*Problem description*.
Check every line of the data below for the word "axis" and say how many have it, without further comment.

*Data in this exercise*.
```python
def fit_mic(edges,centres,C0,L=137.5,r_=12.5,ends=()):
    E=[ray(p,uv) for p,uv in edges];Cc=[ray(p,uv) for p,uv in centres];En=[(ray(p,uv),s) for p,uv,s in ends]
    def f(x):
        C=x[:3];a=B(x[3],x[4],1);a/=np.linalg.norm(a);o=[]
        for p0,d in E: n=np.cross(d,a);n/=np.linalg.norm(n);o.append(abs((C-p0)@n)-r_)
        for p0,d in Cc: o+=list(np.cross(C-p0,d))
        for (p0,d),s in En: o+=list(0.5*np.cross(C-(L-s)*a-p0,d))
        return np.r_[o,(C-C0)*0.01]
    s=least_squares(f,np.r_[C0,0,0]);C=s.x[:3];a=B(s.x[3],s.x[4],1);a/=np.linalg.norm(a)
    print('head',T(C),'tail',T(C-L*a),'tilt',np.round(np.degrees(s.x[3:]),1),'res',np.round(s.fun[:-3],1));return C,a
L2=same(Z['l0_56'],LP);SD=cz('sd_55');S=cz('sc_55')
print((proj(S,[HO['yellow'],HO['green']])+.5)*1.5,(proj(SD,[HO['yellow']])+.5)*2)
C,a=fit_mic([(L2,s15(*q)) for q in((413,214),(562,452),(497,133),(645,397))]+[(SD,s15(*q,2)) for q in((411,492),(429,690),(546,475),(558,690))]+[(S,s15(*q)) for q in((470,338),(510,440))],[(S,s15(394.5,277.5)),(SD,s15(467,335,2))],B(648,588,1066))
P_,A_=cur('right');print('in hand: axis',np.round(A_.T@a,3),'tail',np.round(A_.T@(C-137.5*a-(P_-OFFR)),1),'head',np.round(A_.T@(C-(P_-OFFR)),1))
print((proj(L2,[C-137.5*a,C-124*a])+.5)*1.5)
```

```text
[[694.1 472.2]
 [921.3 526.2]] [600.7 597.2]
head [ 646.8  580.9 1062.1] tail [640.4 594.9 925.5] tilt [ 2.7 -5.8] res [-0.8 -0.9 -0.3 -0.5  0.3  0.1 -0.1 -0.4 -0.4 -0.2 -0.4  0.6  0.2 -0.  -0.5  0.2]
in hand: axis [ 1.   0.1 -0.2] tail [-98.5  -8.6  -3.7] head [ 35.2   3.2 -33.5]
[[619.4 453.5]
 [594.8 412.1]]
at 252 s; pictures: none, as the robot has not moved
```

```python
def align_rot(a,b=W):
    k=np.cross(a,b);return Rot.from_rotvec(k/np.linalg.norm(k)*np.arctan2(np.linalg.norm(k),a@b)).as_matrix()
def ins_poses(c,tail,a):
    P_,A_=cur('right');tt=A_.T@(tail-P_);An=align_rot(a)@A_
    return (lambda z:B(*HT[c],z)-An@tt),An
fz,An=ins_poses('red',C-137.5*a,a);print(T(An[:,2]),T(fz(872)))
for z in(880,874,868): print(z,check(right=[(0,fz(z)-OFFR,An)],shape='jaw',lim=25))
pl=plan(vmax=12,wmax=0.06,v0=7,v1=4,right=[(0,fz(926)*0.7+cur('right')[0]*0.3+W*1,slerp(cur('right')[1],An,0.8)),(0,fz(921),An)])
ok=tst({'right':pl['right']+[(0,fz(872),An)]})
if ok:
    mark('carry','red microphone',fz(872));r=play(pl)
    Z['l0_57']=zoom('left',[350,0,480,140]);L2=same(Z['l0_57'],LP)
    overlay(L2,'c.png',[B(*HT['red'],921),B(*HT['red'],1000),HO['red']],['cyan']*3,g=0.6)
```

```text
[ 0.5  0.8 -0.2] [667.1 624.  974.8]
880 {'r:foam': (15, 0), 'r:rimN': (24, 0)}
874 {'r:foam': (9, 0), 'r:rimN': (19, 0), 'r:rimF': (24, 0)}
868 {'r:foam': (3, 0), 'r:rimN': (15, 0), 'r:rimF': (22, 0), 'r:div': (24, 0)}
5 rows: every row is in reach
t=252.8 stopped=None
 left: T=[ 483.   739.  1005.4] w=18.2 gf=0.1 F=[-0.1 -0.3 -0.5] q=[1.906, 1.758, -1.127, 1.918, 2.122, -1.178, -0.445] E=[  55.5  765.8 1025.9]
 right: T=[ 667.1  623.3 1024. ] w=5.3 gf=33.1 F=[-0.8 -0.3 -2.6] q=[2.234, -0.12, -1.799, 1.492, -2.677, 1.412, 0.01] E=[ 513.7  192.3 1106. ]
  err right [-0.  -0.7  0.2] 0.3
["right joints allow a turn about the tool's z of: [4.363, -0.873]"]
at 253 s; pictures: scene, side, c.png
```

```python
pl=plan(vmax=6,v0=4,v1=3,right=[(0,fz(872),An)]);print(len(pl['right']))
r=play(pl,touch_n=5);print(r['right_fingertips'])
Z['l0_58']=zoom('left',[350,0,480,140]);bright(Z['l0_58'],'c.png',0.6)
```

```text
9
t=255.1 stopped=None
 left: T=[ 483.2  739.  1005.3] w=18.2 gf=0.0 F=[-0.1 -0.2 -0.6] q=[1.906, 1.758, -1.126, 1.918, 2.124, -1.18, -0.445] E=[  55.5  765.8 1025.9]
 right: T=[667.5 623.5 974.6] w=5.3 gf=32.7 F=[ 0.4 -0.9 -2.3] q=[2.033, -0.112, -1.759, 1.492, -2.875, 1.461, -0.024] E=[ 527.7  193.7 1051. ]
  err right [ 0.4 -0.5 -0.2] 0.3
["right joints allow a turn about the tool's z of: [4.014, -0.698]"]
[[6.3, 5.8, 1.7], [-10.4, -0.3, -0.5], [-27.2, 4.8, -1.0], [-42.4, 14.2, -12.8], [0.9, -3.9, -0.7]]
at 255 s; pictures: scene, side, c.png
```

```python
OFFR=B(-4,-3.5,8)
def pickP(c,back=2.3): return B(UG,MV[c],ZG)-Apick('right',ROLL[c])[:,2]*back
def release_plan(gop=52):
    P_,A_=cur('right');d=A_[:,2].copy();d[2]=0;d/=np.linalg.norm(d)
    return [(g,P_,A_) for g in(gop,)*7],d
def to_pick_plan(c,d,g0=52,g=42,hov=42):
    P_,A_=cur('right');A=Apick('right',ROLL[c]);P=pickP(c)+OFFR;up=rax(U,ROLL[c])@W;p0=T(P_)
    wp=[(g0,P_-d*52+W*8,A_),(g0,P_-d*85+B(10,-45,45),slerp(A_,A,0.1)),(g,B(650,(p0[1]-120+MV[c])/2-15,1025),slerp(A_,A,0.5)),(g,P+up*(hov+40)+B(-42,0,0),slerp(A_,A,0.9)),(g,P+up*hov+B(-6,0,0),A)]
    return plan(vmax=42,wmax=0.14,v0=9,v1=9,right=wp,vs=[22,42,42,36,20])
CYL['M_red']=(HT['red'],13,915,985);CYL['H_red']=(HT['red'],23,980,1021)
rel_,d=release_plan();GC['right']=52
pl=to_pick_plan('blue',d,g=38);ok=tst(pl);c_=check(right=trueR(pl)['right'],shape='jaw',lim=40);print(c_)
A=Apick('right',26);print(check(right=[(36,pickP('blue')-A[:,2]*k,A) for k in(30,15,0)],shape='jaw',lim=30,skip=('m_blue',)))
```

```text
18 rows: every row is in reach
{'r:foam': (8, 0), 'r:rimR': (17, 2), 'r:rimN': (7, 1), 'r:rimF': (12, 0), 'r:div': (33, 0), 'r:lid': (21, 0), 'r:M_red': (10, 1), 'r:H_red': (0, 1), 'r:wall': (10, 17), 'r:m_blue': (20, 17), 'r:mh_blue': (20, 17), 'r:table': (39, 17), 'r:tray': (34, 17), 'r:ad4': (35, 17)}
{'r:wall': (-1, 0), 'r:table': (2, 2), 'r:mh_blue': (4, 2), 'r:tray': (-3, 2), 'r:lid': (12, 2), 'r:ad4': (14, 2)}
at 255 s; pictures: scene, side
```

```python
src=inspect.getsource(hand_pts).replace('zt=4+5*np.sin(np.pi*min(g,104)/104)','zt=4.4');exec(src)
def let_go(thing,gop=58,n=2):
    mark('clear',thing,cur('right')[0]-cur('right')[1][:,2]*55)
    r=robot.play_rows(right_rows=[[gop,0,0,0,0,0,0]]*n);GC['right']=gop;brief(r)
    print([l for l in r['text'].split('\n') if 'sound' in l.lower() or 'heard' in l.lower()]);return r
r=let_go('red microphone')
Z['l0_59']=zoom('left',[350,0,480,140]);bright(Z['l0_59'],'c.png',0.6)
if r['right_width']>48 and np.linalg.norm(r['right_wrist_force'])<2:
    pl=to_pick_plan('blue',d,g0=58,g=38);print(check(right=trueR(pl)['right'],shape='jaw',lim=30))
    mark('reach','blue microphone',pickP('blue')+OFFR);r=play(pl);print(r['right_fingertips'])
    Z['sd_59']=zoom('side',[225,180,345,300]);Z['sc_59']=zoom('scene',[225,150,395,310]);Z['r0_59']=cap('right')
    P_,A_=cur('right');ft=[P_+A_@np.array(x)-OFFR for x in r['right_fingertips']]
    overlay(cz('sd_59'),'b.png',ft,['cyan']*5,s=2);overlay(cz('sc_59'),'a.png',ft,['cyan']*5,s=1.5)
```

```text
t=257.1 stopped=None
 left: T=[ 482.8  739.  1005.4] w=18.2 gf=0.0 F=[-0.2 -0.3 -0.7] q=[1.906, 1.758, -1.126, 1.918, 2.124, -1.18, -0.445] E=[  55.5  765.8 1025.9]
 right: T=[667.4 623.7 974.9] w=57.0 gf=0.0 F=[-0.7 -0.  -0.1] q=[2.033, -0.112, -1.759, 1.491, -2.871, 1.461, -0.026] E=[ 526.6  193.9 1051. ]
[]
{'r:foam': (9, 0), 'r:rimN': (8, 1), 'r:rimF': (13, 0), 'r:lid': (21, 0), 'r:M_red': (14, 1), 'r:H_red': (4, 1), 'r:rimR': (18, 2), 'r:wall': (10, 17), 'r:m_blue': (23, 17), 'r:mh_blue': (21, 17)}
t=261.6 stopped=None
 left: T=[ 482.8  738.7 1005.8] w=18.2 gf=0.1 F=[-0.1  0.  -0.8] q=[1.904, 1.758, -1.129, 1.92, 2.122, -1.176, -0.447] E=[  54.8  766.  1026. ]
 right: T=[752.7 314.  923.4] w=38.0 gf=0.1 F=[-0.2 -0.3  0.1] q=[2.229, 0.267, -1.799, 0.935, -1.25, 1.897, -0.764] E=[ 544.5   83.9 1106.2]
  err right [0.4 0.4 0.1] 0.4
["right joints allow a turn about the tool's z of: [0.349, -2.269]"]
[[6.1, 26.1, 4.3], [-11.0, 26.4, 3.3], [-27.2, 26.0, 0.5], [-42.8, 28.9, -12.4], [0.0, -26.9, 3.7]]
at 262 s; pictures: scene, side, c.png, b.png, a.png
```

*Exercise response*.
2